Not only that, but Enforcement had so many Psy stooges, nothing ever stayed secret. Until they knew what was happening, they couldn’t afford to tip off the Council. Having lost two highly trained scientific minds when Ashaya and her twin, Amara, defected, chances were the Councilors would try to commandeer the Alliance chip and Nash both.

As for the assailants . . . too fucking bad. “Don’t move the chip. There might be trace around it.”

“Really?” Doing an atrocious vocal impersonation of a Southern belle, Mercy fluttered her eyelashes. “Why, I’m so glad you’re here to tell me, Mr. Kincaid—I might not have figured that out all by my lonesome.”

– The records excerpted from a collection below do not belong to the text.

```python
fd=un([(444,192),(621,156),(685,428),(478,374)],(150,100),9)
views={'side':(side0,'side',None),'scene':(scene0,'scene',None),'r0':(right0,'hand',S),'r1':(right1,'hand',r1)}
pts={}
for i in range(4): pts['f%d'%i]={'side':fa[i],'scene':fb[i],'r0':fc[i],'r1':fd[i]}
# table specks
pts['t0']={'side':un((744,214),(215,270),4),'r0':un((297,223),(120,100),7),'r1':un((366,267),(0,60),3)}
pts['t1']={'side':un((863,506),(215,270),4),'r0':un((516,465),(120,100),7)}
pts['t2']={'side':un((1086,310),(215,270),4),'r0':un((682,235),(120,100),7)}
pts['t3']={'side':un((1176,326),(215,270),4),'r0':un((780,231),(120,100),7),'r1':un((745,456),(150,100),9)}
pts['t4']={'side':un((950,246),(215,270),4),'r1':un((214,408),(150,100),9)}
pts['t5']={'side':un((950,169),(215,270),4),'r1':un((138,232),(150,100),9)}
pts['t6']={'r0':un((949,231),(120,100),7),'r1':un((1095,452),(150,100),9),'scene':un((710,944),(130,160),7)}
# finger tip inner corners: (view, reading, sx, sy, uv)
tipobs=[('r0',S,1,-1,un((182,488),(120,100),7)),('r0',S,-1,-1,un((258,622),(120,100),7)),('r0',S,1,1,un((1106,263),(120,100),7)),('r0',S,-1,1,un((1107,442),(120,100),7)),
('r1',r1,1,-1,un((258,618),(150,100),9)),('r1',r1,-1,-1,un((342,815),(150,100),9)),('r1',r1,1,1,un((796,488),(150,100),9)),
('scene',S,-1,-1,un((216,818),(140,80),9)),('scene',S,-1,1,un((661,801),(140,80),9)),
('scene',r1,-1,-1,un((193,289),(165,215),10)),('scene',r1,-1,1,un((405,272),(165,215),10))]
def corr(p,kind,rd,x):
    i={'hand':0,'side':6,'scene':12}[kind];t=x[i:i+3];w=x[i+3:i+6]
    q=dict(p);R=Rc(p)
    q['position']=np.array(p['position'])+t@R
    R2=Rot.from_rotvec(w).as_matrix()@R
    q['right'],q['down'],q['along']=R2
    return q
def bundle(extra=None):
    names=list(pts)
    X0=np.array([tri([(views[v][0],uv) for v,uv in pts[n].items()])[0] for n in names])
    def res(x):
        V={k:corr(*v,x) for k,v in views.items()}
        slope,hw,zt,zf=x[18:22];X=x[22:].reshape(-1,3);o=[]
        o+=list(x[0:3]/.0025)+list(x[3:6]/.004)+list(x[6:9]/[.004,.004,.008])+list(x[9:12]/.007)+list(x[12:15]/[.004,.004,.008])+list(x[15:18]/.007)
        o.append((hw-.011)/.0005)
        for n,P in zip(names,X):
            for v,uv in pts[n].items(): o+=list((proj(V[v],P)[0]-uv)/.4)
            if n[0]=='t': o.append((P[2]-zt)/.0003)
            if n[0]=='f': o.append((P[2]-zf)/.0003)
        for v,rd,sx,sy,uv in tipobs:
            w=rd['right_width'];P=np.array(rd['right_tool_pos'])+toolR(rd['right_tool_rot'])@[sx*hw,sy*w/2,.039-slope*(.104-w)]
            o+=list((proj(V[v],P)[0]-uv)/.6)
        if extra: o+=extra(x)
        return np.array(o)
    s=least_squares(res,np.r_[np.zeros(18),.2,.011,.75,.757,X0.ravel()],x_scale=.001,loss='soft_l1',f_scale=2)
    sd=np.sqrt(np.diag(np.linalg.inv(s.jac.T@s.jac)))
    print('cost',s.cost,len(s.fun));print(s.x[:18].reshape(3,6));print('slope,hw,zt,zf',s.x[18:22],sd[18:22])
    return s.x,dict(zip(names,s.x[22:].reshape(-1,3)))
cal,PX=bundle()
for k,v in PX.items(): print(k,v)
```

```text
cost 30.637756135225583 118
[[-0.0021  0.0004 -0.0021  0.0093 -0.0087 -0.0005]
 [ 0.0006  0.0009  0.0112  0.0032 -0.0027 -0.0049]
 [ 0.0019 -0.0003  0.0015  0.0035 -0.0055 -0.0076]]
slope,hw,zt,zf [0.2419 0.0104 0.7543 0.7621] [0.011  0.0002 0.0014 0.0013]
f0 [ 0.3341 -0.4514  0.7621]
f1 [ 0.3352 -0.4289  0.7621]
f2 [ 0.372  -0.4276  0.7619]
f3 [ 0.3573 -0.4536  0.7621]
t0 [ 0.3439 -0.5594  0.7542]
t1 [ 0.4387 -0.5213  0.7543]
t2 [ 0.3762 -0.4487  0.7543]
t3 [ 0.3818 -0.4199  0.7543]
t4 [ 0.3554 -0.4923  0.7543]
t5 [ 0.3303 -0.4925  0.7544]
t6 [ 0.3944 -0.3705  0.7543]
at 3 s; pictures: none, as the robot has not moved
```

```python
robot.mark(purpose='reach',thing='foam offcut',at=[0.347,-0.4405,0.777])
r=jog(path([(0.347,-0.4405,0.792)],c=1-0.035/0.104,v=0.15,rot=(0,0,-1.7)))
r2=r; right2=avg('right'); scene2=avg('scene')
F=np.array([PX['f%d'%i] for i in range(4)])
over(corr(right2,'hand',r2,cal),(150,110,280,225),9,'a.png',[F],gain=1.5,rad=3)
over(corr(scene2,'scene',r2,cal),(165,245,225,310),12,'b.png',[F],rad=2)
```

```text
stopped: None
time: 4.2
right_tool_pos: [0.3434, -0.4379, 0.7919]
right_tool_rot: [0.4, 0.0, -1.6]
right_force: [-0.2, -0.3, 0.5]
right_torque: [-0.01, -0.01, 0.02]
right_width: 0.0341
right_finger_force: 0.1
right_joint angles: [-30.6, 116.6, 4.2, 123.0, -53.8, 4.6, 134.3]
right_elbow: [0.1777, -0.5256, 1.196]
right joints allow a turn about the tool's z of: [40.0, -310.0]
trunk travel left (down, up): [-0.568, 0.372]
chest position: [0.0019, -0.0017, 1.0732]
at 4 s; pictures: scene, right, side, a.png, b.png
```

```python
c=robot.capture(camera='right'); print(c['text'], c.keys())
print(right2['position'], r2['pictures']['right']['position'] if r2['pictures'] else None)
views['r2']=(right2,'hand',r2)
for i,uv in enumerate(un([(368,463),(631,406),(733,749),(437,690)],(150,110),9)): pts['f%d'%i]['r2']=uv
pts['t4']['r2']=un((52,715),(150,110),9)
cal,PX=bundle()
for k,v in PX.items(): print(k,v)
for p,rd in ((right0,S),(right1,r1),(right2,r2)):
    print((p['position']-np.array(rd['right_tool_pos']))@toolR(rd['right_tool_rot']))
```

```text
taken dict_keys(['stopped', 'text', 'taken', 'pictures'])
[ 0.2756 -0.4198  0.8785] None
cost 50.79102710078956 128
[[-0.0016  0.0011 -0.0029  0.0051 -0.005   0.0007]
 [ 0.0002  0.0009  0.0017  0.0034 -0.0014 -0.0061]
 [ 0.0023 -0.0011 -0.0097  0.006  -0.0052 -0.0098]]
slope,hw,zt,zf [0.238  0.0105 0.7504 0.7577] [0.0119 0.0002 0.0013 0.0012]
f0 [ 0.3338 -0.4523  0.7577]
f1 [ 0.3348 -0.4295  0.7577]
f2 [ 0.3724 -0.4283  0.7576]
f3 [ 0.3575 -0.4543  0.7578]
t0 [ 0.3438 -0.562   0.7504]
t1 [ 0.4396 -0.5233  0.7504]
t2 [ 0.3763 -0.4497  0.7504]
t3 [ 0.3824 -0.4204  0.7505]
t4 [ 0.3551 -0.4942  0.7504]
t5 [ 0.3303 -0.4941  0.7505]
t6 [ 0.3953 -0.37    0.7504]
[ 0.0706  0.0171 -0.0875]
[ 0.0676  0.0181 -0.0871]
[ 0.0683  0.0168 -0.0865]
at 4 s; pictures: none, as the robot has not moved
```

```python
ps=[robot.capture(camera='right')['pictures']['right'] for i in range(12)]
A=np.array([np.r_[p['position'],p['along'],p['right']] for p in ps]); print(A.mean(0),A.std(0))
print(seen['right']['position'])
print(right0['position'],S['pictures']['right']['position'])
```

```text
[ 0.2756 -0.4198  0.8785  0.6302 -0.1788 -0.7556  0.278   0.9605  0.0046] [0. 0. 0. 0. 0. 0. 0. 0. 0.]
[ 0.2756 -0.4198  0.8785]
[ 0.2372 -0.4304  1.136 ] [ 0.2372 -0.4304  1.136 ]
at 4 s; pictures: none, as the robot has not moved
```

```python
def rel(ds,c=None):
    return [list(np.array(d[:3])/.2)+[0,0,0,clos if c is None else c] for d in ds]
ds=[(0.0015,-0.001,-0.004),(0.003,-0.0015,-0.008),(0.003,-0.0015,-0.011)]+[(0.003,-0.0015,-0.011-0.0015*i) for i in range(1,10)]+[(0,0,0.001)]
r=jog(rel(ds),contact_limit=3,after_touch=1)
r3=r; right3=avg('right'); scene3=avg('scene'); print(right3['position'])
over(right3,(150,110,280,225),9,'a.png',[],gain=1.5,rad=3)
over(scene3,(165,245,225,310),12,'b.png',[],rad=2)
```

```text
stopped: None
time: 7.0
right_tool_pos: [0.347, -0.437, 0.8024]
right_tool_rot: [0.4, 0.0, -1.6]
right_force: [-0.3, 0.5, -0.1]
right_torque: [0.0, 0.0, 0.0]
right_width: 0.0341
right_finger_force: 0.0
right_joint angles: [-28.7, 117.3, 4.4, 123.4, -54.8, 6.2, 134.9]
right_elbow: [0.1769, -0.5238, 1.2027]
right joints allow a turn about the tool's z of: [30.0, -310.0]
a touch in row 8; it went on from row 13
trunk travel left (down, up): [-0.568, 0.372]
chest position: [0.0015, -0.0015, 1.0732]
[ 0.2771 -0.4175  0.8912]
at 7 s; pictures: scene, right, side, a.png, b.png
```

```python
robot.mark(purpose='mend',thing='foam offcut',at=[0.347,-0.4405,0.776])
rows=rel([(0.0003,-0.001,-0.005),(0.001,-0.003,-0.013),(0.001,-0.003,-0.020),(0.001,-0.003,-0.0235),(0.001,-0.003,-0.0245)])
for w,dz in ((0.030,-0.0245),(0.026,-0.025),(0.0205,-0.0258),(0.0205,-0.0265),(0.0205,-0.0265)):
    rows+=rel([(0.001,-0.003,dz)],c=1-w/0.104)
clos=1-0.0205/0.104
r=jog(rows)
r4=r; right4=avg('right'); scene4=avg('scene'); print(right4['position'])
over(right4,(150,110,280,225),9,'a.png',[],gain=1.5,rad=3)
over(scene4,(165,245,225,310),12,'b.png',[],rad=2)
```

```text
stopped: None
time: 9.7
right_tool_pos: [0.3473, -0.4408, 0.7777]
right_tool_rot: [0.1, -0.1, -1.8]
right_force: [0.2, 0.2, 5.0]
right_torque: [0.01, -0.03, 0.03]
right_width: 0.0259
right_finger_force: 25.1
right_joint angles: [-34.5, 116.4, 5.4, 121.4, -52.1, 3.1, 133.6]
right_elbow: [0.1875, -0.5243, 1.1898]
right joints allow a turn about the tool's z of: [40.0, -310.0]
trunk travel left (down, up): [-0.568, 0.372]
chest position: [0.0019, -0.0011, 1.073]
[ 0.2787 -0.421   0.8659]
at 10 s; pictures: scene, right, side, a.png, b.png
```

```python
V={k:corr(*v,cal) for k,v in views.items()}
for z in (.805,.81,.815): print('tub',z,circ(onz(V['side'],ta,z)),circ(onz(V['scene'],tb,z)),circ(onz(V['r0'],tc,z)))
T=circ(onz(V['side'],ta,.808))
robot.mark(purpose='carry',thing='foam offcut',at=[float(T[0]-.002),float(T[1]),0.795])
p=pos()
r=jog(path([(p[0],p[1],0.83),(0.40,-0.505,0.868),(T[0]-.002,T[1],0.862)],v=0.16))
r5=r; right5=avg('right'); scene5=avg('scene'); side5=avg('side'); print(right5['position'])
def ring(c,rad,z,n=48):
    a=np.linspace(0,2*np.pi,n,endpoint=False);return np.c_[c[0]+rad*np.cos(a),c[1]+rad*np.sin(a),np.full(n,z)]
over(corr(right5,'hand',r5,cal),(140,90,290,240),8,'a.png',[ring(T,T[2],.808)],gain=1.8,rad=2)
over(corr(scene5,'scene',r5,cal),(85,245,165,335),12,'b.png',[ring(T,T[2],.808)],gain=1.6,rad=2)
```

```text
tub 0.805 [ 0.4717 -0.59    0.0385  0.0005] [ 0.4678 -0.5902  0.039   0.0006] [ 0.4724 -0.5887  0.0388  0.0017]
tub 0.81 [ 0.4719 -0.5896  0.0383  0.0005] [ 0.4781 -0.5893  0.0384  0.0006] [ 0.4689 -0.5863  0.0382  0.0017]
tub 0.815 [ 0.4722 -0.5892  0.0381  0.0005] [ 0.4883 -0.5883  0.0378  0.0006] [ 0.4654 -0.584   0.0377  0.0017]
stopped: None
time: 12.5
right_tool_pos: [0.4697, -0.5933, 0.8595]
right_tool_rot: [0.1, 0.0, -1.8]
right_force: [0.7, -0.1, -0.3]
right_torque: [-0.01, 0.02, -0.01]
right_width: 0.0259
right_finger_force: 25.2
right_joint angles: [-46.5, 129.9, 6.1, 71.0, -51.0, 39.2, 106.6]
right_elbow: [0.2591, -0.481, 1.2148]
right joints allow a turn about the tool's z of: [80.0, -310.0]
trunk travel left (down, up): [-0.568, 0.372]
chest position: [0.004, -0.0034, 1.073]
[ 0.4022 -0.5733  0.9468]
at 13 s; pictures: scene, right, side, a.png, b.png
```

He felt his lips twitch. “I think you have something in your eye.”

He was certain he saw a flash of amusement but then she shook her head and her voice shifted to work mode, any hint of play buried deep. “The techs should do the whole house in case they left any other calling cards. Might as well call Ashaya, too, have her come out with her team.”

As Mercy spoke to the M-Psy who’d mated with Dorian, Riley shifted closer—smiling inwardly at her slight responsive jerk—and bent to look at the chip. It wasn’t tiny. Maybe one square centimeter. But even without a microscope, he could see that it was a complex piece of work. Some kind of neuroinhibitor, was the current theory.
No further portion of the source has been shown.